Hello beautiful people!!


I am currently writing this post from the same spot I’ve written/watched/read/eaten many things over the past few days: on my bed–in my room–under a softly whirring ceiling fan–in a hushed household. The only thing that I can hear right now is the occasional click of the pull cords as they are being knocked into each other by the air the blades produce. 
A set up like this gives one mucho time to sit and think, wouldn’t you say?
If you’d asked me last week, before Wednesday at around 11:45am, I’d would’ve told you my big plans for this week off (my school is on an intercession break). Honestly, a lot of resting would have been included, but also, evenings out with friends after class since I had no work to wake up for. Impromptu early morning movies with only a few retirees as my company. Cleaning my car. Cleaning my room. Cooking sumptuous breakfasts with things like French toast and pancakes, things I don’t have time for during the week. None of that included rolling my ankle at work and fracturing the fifth metatarsal bone in my foot (while walking down the steps no less.) 

I was fighting crime. That’s my story and I’m sticking to it! 

My plans didn’t include hopping around like some ratchet species of kangaroo, crying in frustration that first day while it took me upwards of 15 minutes to get from the car to my bed, wrapping scarves around my crutches because they were killing my underarms, or needing my mom to help me undress from the waist down.

 None of that. (Side note: Is Randy wearing foundation?! I digress.)

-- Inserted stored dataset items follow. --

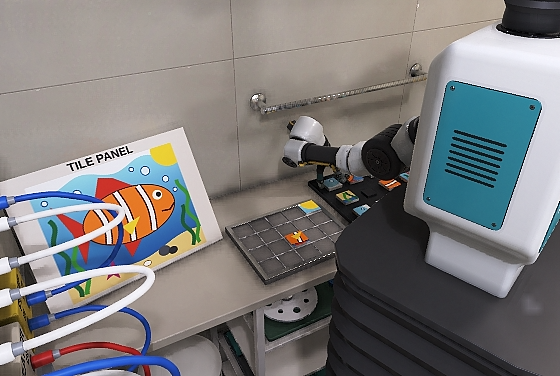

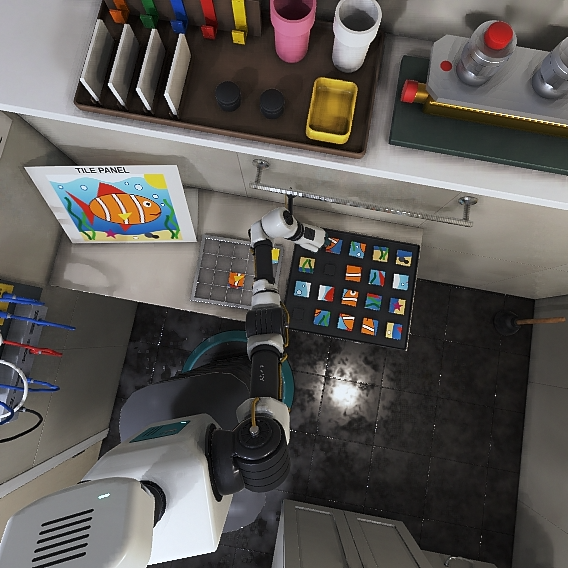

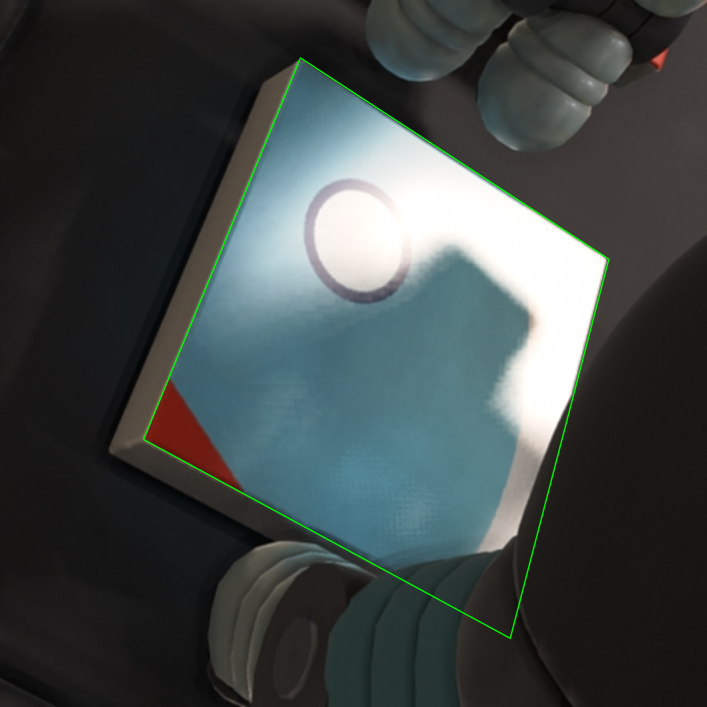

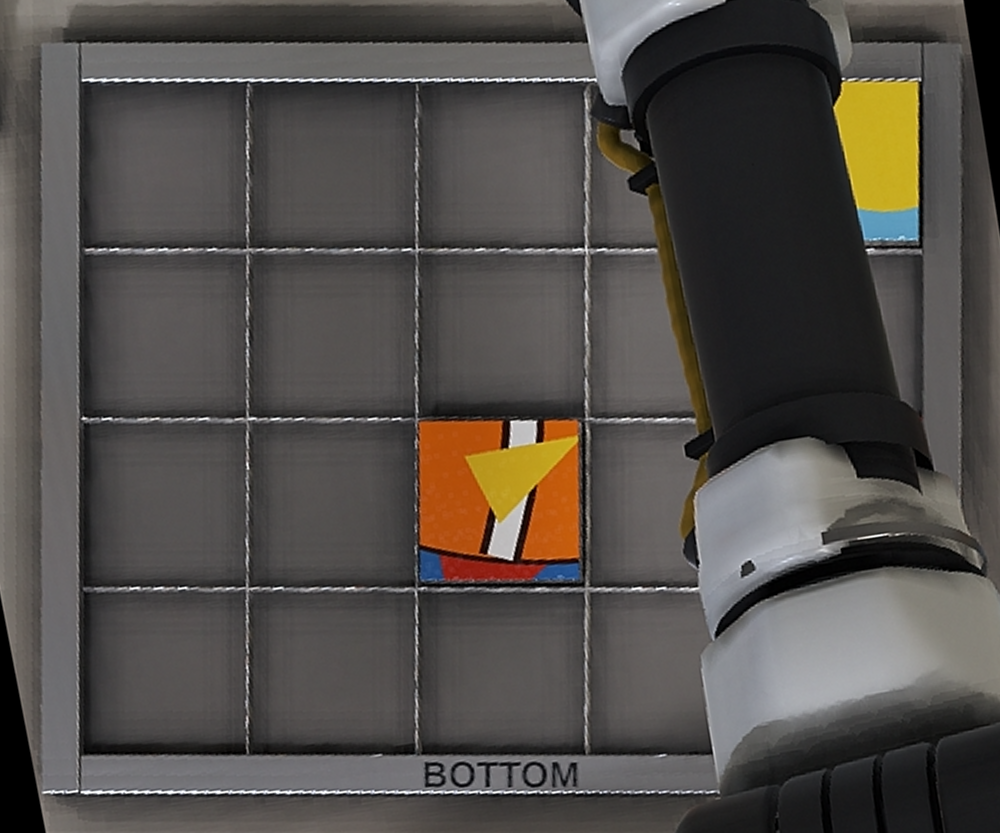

But it is always my goal when crappy life stuff happens to find my good. There is good in most things–I think that you HAVE to view life that way to keep from being either incurably bitter or certifiably crazy. Silver linings MATTER. 
1. Rest

One upside of not being able to use one foot for an indeterminate amount of time is that you have to rest. I’ve discovered that I like to rest and be a homebody–on my own terms. When I have the option to do otherwise. After 24 hours of being propped up in bed, I decided that I was going to work Friday if it killed me. And while that probably wasn’t my smartest decision, it turned out that Friday was the kind of emotionally charged day at work where I needed to be around people both to give and receive comfort. I have this entire week off to rest and recuperate, though. Friends have come through with junk food and participated in binge-watch marathons, I’ve been keeping my foot up, and hopefully this will aid in the healing. I’m blessed to be in a position that allows me that time to rest without affecting me financially–I remember a time when my check would have looked markedly different had I had to take time off for an injury like this. The Bible says in at least 20 different places how important it is to rest; for spiritual reasons, such as recalibrating our spirits to the voice of God…but also physically, we burn out if we do not rejuvenate. 

2. Be humble 

I’m not going to lie; by yesterday, I’d had enough of being patted and pitied. I was ready to screen print a shirt that said “I FRACTURED MY TOE” so that people would stop asking. I was irritable and frustrated and I’m sure, more than a little snippy. (I apologize to any recipients of that!) I was over the crutches and the slowness of movement and the being forced to rely on others for basic tasks. And then I went to church. Wouldn’t you know it, Pastor Stephen preached on the need for humility. Talk about putting me in my place and stomping all over my toes!!

He said 

• You cannot be humble and justify yourself at the same time. 

• You cannot be humble and have “but they better nots…”

• You cannot be humble and wear a stopwatch. 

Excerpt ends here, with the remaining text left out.